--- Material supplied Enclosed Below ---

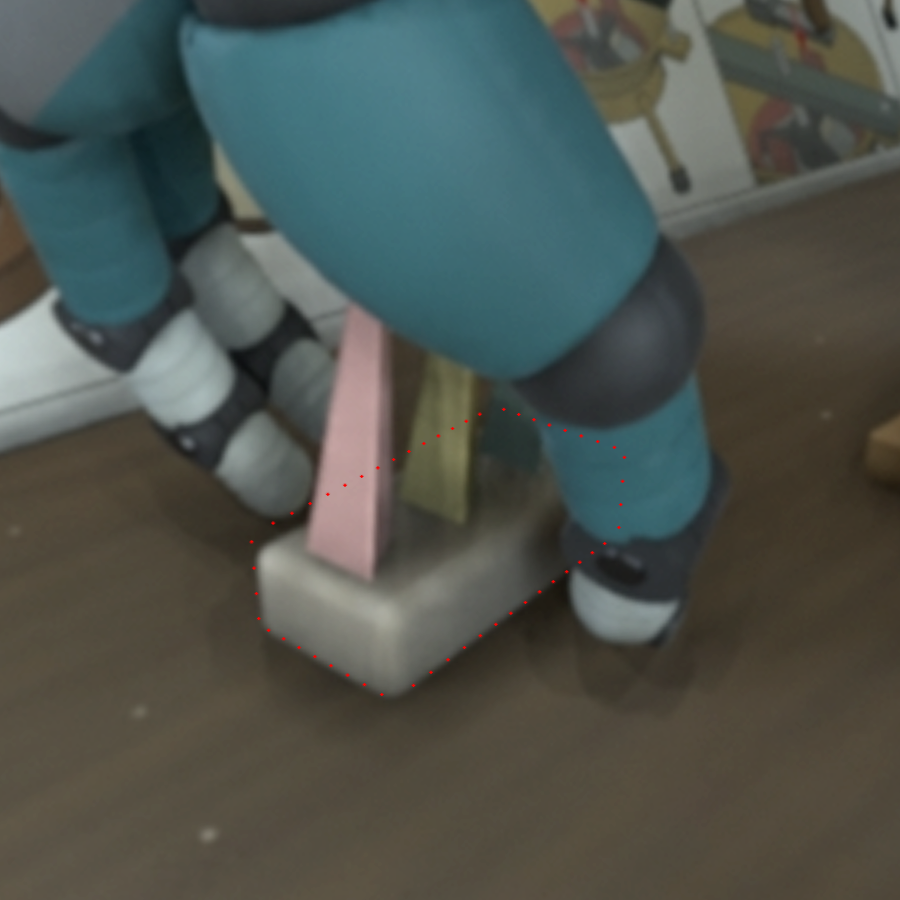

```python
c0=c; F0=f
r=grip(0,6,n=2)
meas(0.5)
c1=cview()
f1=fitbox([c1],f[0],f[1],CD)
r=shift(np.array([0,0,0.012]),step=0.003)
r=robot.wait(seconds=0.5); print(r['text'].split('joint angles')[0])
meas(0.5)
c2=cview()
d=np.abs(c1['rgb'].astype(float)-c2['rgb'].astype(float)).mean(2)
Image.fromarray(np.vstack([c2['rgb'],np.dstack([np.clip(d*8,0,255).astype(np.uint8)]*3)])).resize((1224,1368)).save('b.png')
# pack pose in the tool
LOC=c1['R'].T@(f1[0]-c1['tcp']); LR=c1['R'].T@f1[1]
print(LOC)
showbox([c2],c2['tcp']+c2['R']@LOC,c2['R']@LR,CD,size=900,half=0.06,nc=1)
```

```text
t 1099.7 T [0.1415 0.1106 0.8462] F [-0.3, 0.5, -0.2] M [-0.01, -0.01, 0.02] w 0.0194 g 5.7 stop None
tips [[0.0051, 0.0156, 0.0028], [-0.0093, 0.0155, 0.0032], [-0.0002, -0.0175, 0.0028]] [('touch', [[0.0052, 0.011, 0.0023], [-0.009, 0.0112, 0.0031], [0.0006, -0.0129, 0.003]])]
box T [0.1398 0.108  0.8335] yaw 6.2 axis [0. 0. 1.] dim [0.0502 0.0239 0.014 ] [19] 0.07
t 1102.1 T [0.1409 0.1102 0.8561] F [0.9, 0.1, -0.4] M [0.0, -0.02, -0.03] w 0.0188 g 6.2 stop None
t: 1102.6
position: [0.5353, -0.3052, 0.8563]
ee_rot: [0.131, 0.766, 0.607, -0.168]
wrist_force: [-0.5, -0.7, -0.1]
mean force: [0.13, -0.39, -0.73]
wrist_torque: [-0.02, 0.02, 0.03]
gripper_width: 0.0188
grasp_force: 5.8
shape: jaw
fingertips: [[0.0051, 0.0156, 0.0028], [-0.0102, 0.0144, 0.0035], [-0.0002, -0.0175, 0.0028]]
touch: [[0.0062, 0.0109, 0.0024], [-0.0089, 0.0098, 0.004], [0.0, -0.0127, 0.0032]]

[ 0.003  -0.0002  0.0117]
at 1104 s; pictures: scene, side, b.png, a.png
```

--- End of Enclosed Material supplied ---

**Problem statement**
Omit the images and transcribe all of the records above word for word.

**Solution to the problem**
```python
c0=c; F0=f
r=grip(0,6,n=2)
meas(0.5)
c1=cview()
f1=fitbox([c1],f[0],f[1],CD)
r=shift(np.array([0,0,0.012]),step=0.003)
r=robot.wait(seconds=0.5); print(r['text'].split('joint angles')[0])
meas(0.5)
c2=cview()
d=np.abs(c1['rgb'].astype(float)-c2['rgb'].astype(float)).mean(2)
Image.fromarray(np.vstack([c2['rgb'],np.dstack([np.clip(d*8,0,255).astype(np.uint8)]*3)])).resize((1224,1368)).save('b.png')
# pack pose in the tool
LOC=c1['R'].T@(f1[0]-c1['tcp']); LR=c1['R'].T@f1[1]
print(LOC)
showbox([c2],c2['tcp']+c2['R']@LOC,c2['R']@LR,CD,size=900,half=0.06,nc=1)
```

```text
t 1099.7 T [0.1415 0.1106 0.8462] F [-0.3, 0.5, -0.2] M [-0.01, -0.01, 0.02] w 0.0194 g 5.7 stop None
tips [[0.0051, 0.0156, 0.0028], [-0.0093, 0.0155, 0.0032], [-0.0002, -0.0175, 0.0028]] [('touch', [[0.0052, 0.011, 0.0023], [-0.009, 0.0112, 0.0031], [0.0006, -0.0129, 0.003]])]
box T [0.1398 0.108  0.8335] yaw 6.2 axis [0. 0. 1.] dim [0.0502 0.0239 0.014 ] [19] 0.07
t 1102.1 T [0.1409 0.1102 0.8561] F [0.9, 0.1, -0.4] M [0.0, -0.02, -0.03] w 0.0188 g 6.2 stop None
t: 1102.6
position: [0.5353, -0.3052, 0.8563]
ee_rot: [0.131, 0.766, 0.607, -0.168]
wrist_force: [-0.5, -0.7, -0.1]
mean force: [0.13, -0.39, -0.73]
wrist_torque: [-0.02, 0.02, 0.03]
gripper_width: 0.0188
grasp_force: 5.8
shape: jaw
fingertips: [[0.0051, 0.0156, 0.0028], [-0.0102, 0.0144, 0.0035], [-0.0002, -0.0175, 0.0028]]
touch: [[0.0062, 0.0109, 0.0024], [-0.0089, 0.0098, 0.004], [0.0, -0.0127, 0.0032]]

[ 0.003  -0.0002  0.0117]
at 1104 s; pictures: scene, side, b.png, a.png
```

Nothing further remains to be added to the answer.